Jiji Zhang scite author profile

The mechanism of the zirconium-catalyzed condensation of carboxylic acids and amines for direct formation of amides was studied using kinetics, NMR spectroscopy, and DFT calculations. The reaction is found to be first order with respect to the catalyst and has a positive rate dependence on amine concentration. A negative rate dependence on carboxylic acid concentration is observed along with S-shaped kinetic profiles under certain conditions, which is consistent with the formation of reversible off-cycle species. Kinetic experiments using reaction progress kinetic analysis protocols demonstrate that inhibition of the catalyst by the amide product can be avoided using a high amine concentration. These insights led to the design of a reaction protocol with improved yields and a decrease in catalyst loading. NMR spectroscopy provides important details of the nature of the zirconium catalyst and serves as the starting point for a theoretical study of the catalytic cycle using DFT calculations. These studies indicate that a dinuclear zirconium species can catalyze the reaction with feasible energy barriers.
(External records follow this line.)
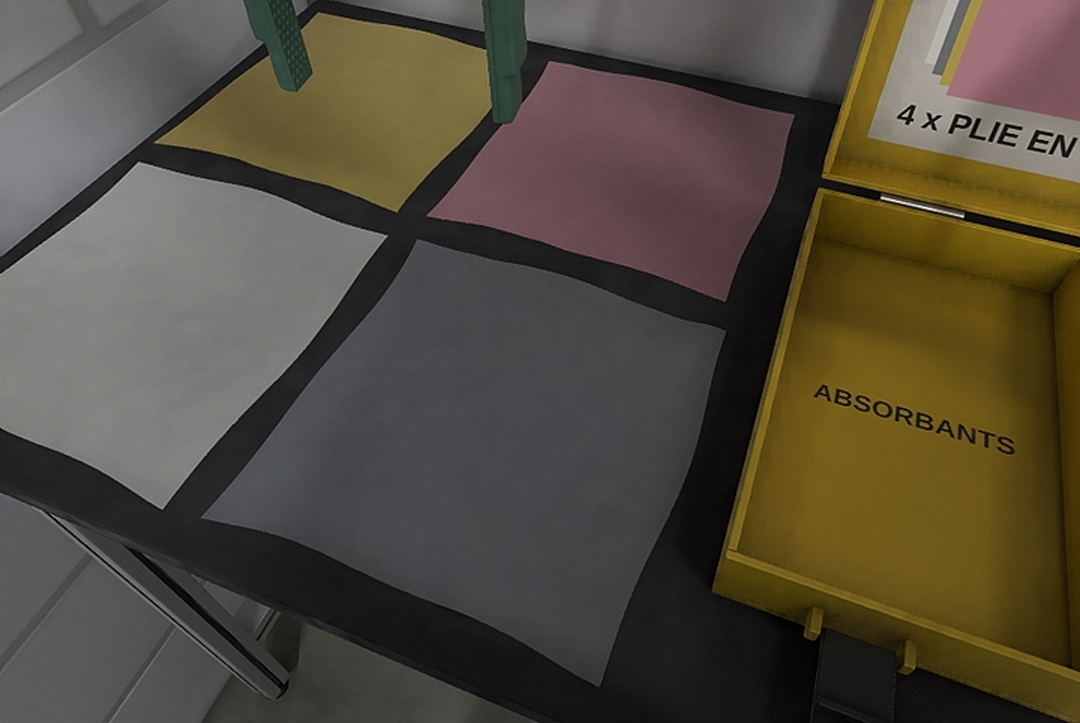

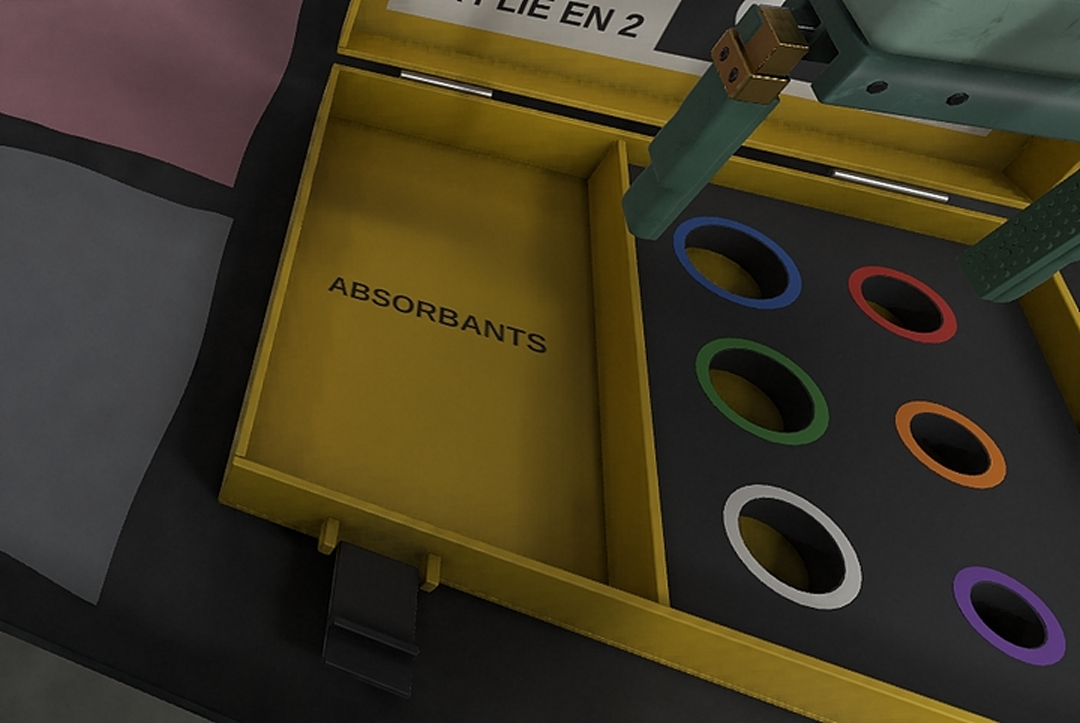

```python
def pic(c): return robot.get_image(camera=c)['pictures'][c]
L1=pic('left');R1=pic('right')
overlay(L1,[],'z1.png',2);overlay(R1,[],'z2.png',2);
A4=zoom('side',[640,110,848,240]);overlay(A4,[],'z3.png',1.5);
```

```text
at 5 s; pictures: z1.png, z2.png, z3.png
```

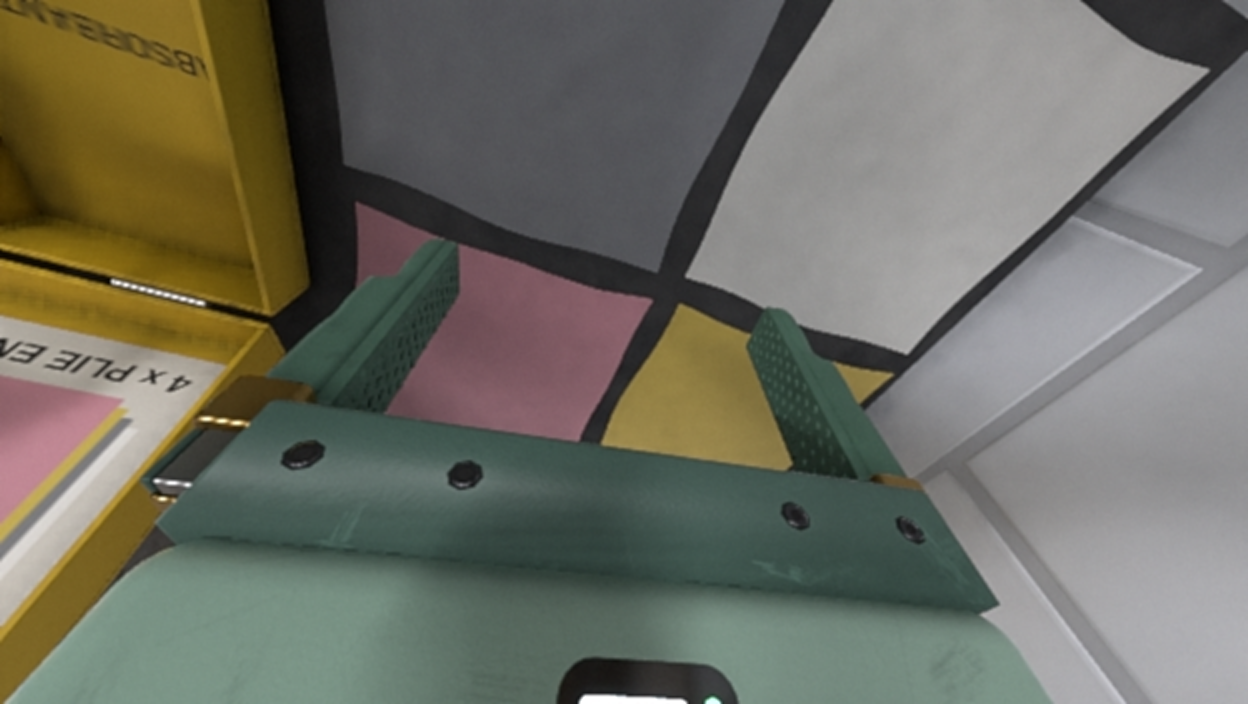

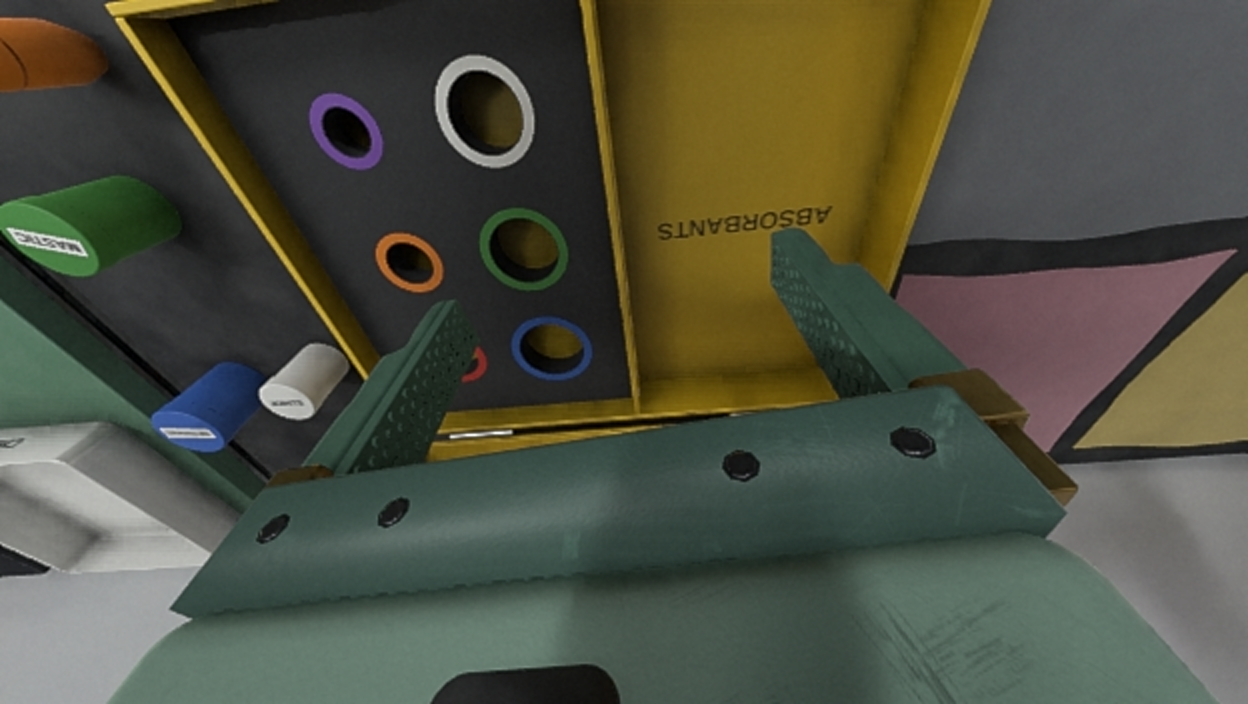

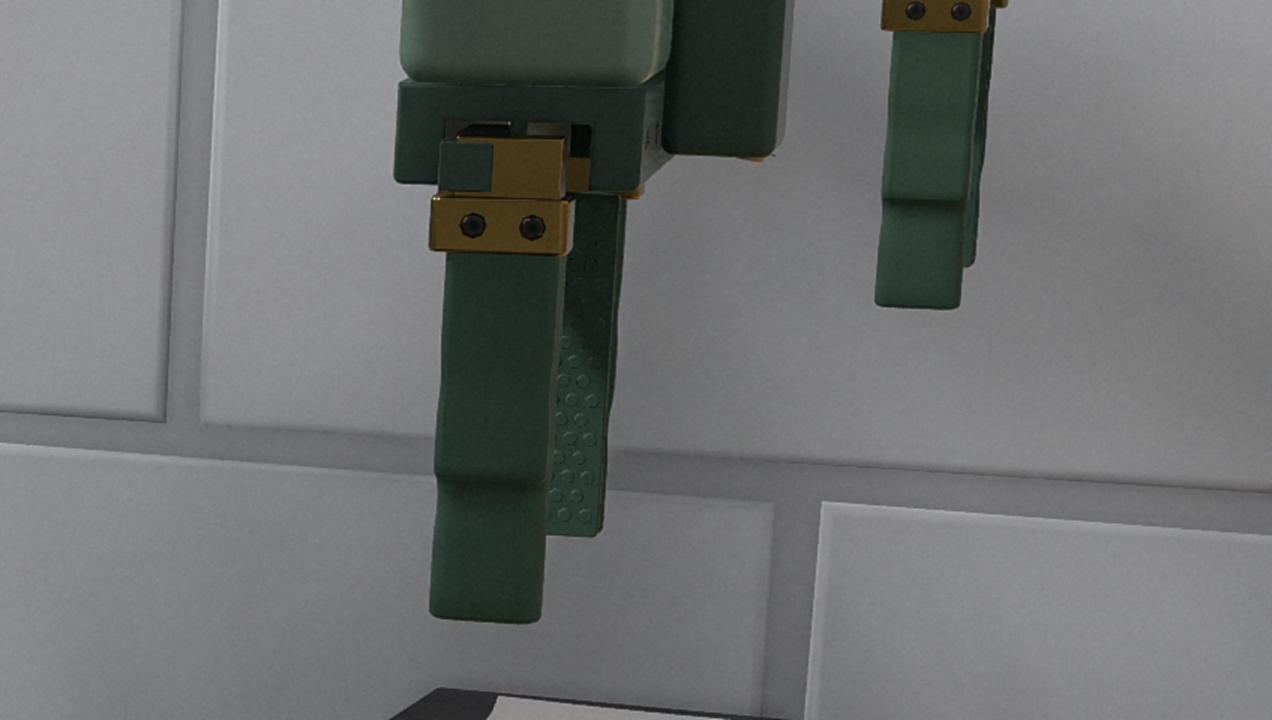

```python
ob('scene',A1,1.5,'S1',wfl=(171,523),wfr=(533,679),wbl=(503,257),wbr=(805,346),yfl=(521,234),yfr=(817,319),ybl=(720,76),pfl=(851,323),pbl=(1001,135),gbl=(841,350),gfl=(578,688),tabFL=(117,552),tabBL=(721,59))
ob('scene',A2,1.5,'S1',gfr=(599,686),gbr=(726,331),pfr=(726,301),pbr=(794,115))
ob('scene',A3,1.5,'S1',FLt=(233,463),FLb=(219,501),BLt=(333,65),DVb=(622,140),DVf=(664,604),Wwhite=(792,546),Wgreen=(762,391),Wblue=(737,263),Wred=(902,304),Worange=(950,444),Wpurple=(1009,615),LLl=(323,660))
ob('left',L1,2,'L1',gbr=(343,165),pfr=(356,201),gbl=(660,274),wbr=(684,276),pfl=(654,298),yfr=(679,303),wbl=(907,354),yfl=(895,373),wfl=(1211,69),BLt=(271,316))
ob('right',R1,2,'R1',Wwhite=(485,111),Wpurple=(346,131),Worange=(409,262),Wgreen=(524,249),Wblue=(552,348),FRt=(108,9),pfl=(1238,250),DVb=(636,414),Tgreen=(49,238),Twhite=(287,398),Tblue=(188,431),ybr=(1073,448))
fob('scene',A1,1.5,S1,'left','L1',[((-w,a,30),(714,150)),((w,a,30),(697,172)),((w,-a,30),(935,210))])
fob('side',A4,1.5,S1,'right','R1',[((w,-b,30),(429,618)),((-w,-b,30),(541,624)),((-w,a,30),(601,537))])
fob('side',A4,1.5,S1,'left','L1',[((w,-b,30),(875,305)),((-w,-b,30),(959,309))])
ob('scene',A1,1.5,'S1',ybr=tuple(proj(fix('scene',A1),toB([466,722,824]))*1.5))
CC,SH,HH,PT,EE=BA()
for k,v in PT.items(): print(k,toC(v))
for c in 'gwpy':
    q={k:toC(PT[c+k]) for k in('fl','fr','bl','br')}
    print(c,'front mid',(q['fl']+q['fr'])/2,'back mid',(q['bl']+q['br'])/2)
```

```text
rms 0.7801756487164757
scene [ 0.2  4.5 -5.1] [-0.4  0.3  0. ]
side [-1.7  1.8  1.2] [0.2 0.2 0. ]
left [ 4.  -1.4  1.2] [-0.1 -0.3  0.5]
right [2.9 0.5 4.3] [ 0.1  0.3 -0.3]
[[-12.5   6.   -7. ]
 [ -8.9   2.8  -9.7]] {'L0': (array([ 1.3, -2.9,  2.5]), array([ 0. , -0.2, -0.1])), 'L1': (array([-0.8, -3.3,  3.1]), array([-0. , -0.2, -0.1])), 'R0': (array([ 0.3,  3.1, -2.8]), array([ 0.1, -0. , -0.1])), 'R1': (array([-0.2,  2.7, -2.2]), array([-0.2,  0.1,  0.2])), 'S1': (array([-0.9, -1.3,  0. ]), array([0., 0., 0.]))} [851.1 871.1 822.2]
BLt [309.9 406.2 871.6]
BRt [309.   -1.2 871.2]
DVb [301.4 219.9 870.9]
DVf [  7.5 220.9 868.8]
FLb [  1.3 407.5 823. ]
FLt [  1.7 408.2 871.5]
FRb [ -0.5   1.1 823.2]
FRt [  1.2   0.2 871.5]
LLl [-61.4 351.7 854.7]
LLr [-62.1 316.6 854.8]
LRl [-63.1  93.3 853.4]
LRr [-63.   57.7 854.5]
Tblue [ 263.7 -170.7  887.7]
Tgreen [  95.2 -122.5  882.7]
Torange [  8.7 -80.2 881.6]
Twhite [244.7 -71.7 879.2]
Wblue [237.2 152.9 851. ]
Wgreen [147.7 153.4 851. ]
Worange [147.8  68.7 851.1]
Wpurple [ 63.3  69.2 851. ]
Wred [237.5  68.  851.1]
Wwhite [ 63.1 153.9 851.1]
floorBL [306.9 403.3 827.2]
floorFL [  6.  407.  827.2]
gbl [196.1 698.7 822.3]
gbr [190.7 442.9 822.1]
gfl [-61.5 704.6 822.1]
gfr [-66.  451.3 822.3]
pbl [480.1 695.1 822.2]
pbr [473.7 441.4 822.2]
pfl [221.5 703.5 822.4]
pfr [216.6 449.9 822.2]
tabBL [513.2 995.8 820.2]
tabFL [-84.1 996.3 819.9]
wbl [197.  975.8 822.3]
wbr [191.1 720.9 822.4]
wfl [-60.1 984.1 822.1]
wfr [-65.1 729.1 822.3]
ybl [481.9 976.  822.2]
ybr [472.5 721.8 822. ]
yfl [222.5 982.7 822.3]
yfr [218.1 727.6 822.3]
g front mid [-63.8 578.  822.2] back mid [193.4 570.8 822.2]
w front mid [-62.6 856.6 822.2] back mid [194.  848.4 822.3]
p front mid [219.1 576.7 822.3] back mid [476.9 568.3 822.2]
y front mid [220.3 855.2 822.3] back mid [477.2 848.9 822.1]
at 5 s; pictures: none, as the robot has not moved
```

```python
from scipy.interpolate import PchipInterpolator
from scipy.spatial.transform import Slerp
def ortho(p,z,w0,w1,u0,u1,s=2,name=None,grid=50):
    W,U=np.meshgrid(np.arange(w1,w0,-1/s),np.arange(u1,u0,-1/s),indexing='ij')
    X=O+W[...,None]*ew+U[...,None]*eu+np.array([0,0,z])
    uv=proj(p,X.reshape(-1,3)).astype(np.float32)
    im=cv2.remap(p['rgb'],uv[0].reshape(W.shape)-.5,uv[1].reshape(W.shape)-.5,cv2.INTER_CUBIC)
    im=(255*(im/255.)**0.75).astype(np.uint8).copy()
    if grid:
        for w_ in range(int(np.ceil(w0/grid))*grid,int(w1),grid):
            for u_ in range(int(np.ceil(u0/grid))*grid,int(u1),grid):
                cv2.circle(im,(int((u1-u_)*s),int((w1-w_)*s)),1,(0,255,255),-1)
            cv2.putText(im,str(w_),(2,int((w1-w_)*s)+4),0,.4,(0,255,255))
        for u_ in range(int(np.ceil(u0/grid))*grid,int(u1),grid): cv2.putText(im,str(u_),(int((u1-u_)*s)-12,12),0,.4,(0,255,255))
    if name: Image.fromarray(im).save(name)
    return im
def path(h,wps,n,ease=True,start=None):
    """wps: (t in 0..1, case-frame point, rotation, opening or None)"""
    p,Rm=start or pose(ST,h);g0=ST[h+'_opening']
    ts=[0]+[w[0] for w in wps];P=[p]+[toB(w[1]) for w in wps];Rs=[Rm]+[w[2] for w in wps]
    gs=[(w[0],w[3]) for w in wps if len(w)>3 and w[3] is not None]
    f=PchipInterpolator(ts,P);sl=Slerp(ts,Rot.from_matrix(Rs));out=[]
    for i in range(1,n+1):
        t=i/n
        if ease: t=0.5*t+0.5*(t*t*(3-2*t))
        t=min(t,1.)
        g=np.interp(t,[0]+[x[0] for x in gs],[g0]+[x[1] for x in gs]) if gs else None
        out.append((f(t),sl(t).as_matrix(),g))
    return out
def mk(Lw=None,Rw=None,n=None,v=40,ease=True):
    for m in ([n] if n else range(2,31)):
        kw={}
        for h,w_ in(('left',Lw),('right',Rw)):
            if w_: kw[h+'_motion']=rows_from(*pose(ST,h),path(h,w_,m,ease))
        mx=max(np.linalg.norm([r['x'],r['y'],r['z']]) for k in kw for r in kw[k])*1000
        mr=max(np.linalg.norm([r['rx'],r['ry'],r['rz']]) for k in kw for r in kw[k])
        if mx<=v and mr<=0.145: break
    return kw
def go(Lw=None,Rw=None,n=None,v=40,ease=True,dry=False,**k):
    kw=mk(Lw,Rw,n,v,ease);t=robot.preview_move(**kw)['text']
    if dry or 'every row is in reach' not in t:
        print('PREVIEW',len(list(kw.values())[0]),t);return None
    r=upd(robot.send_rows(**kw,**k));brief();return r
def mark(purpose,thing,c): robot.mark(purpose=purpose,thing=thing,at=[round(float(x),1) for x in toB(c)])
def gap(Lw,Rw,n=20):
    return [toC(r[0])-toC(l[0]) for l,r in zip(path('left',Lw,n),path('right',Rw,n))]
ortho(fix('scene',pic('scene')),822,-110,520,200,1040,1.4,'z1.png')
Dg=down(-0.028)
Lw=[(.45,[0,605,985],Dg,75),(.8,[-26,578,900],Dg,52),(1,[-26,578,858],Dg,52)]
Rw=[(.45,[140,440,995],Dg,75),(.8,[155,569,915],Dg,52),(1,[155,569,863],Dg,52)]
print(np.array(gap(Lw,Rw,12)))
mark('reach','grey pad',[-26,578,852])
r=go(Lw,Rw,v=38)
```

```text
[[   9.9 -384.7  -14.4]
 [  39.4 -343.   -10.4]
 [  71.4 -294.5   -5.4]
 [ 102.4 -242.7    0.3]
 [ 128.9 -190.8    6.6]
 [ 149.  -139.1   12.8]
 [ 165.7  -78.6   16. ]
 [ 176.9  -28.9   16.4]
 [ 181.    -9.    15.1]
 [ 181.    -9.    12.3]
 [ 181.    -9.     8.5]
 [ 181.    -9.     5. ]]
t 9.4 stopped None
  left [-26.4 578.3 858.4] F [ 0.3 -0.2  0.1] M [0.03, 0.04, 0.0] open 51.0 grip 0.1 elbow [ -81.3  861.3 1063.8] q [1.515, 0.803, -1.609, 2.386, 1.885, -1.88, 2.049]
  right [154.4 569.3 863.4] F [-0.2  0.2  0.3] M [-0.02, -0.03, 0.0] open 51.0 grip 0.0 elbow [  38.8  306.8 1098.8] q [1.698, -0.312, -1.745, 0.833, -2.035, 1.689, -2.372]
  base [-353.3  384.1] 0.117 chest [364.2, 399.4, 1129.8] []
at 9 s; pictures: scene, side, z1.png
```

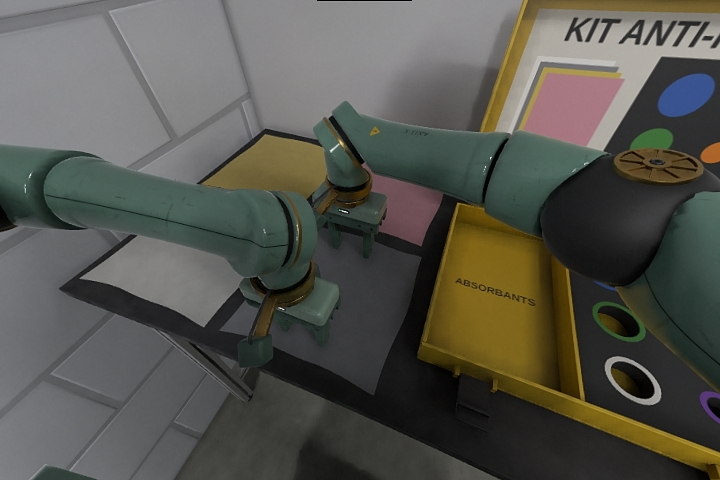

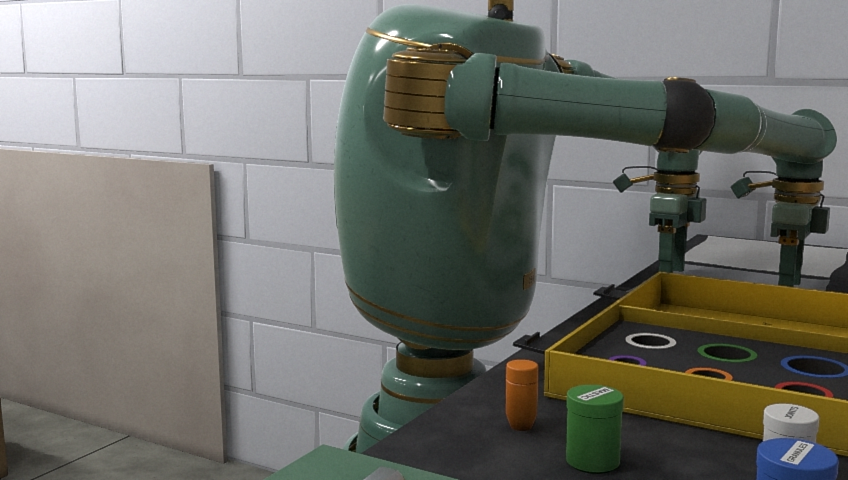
The amine is proposed to perform a nucleophilic attack at a terminal η-carboxylate ligand of the zirconium catalyst, followed by a C-O bond cleavage step, with an intermediate proton transfer from nitrogen to oxygen facilitated by an additional equivalent of amine. In addition, the DFT calculations reproduce experimentally observed effects on reaction rate, induced by electronically different substituents on the carboxylic acid.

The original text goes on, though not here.